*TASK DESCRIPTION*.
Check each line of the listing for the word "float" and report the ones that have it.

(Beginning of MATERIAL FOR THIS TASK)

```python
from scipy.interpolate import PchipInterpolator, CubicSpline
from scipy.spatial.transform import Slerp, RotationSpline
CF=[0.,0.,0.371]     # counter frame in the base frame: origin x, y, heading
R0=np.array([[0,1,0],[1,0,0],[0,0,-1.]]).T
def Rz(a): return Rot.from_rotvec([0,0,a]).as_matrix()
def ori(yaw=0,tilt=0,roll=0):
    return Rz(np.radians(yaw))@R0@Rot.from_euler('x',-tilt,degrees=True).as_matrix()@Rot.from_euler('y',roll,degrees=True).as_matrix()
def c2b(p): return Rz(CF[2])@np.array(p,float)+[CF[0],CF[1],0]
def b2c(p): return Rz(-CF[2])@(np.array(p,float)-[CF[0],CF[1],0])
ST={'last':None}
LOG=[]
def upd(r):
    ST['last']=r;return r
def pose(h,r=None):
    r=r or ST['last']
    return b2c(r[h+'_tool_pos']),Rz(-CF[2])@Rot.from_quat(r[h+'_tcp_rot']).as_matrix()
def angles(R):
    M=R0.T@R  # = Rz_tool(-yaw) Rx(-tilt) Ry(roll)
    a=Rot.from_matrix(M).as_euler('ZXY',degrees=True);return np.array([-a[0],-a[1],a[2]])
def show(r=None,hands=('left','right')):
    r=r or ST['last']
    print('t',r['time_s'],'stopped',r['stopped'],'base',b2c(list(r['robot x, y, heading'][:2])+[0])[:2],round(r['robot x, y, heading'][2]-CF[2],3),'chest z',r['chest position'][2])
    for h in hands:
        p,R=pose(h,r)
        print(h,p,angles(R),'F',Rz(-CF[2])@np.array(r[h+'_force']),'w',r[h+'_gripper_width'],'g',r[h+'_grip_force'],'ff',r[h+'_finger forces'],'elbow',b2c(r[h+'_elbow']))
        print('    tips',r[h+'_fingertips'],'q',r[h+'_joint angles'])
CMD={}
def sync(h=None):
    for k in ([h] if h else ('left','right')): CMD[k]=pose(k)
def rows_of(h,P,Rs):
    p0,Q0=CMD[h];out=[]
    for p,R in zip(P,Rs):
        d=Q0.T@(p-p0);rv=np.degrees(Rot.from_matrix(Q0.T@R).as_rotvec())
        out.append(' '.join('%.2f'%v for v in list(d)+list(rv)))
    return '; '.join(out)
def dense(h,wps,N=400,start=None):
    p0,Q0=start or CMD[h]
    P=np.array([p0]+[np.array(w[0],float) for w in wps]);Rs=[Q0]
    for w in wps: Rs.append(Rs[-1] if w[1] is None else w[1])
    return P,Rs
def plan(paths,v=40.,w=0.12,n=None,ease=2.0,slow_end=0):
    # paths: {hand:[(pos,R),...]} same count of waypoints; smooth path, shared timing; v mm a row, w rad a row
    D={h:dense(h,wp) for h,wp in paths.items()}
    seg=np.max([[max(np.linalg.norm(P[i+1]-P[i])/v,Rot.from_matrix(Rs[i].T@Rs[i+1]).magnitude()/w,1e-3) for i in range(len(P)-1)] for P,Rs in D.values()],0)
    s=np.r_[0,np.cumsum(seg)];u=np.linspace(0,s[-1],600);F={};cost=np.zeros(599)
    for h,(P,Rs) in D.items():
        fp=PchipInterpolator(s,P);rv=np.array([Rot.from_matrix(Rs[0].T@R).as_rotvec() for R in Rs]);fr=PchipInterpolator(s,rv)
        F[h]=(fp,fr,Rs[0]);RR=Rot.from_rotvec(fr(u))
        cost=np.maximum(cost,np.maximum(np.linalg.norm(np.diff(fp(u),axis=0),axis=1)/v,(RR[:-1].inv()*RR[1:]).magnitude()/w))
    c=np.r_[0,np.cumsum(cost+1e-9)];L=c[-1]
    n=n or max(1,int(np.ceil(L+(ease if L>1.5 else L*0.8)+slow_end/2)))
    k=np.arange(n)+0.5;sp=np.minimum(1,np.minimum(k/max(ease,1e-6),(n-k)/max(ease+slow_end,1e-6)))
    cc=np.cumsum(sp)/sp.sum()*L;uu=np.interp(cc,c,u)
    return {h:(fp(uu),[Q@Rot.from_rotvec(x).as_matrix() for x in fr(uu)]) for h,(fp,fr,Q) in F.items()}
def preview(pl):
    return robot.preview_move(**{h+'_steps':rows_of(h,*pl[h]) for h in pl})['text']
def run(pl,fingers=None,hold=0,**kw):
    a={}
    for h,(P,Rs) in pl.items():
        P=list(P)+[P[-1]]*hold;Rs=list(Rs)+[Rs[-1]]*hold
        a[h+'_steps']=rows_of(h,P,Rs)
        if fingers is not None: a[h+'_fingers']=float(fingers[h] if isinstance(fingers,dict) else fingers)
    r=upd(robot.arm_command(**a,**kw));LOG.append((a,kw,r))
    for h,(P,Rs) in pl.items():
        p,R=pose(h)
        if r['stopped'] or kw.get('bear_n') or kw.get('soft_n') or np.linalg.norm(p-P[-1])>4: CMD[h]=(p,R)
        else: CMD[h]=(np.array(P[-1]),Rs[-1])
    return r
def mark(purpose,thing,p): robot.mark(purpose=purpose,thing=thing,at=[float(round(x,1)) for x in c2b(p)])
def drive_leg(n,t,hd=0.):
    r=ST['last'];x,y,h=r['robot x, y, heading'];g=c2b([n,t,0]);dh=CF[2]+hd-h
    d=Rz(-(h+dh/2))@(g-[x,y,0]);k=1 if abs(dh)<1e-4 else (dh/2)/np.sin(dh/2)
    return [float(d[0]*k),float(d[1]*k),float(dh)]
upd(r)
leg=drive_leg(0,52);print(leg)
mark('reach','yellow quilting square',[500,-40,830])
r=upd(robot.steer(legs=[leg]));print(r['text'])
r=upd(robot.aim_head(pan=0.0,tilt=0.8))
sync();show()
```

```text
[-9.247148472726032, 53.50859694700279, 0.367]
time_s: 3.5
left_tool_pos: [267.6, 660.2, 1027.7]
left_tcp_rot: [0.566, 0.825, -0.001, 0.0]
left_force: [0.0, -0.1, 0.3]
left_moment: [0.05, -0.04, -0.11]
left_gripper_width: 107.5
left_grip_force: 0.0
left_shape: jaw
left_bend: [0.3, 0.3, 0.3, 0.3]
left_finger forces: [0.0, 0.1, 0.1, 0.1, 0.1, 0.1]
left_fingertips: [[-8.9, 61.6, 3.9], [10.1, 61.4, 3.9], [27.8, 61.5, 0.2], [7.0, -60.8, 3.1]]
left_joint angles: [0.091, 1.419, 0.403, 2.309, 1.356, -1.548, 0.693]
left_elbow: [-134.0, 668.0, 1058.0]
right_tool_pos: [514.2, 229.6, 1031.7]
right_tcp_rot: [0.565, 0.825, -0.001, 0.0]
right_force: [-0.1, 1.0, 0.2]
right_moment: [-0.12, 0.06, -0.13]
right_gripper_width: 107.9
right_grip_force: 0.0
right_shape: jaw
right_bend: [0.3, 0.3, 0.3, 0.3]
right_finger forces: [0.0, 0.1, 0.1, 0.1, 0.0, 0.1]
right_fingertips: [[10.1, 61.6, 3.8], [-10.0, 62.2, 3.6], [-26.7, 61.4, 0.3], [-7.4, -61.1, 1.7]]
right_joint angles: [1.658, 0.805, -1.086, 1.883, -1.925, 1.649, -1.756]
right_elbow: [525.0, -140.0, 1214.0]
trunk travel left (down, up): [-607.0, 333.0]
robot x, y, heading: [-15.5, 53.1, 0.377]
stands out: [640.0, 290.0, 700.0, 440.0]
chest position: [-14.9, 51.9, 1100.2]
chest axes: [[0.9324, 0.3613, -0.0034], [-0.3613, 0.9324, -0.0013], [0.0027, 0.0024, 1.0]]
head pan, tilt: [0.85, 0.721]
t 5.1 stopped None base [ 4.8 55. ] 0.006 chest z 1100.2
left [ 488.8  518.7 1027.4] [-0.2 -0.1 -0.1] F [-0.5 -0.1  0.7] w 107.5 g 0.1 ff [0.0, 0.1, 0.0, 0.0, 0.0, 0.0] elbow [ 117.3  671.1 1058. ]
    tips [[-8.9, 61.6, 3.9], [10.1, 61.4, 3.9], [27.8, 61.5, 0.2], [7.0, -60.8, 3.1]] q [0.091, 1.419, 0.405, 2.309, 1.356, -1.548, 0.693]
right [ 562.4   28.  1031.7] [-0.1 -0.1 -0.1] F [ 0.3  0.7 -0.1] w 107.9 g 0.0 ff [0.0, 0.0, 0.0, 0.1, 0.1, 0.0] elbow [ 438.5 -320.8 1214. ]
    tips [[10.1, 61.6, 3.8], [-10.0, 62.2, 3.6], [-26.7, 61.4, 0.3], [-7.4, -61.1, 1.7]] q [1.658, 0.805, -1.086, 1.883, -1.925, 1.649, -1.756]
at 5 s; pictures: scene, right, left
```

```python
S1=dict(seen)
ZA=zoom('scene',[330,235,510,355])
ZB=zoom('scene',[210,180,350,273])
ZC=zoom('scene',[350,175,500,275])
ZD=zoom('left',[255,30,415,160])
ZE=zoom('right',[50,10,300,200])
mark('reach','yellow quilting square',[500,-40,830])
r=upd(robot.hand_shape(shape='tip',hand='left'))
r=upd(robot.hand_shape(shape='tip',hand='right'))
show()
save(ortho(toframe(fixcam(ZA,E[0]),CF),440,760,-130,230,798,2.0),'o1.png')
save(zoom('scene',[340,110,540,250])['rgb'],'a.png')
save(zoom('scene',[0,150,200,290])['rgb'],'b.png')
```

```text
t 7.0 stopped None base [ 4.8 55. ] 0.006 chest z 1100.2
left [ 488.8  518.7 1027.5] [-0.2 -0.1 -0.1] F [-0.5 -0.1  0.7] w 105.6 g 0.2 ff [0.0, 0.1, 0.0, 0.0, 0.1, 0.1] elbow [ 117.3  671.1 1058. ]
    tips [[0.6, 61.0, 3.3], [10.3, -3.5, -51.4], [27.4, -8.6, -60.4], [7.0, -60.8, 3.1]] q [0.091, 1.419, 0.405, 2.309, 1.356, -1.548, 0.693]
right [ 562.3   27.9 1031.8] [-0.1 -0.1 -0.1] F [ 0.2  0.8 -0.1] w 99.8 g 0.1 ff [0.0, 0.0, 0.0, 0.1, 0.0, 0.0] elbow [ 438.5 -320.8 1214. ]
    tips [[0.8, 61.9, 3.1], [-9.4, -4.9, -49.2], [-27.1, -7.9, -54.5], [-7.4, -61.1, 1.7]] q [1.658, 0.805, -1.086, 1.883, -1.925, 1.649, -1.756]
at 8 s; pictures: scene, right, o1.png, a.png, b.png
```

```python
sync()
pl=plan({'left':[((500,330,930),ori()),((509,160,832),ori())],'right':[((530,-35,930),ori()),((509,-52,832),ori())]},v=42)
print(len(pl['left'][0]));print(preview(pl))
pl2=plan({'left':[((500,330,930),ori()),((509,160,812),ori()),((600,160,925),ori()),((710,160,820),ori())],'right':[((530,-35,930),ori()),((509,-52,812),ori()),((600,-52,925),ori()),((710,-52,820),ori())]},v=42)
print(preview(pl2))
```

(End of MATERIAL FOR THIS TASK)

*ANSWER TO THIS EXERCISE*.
def c2b(p): return Rz(CF[2])@np.array(p,float)+[CF[0],CF[1],0]
def b2c(p): return Rz(-CF[2])@(np.array(p,float)-[CF[0],CF[1],0])
    P=np.array([p0]+[np.array(w[0],float) for w in wps]);Rs=[Q0]
        if fingers is not None: a[h+'_fingers']=float(fingers[h] if isinstance(fingers,dict) else fingers)
def mark(purpose,thing,p): robot.mark(purpose=purpose,thing=thing,at=[float(round(x,1)) for x in c2b(p)])
    return [float(d[0]*k),float(d[1]*k),float(dh)]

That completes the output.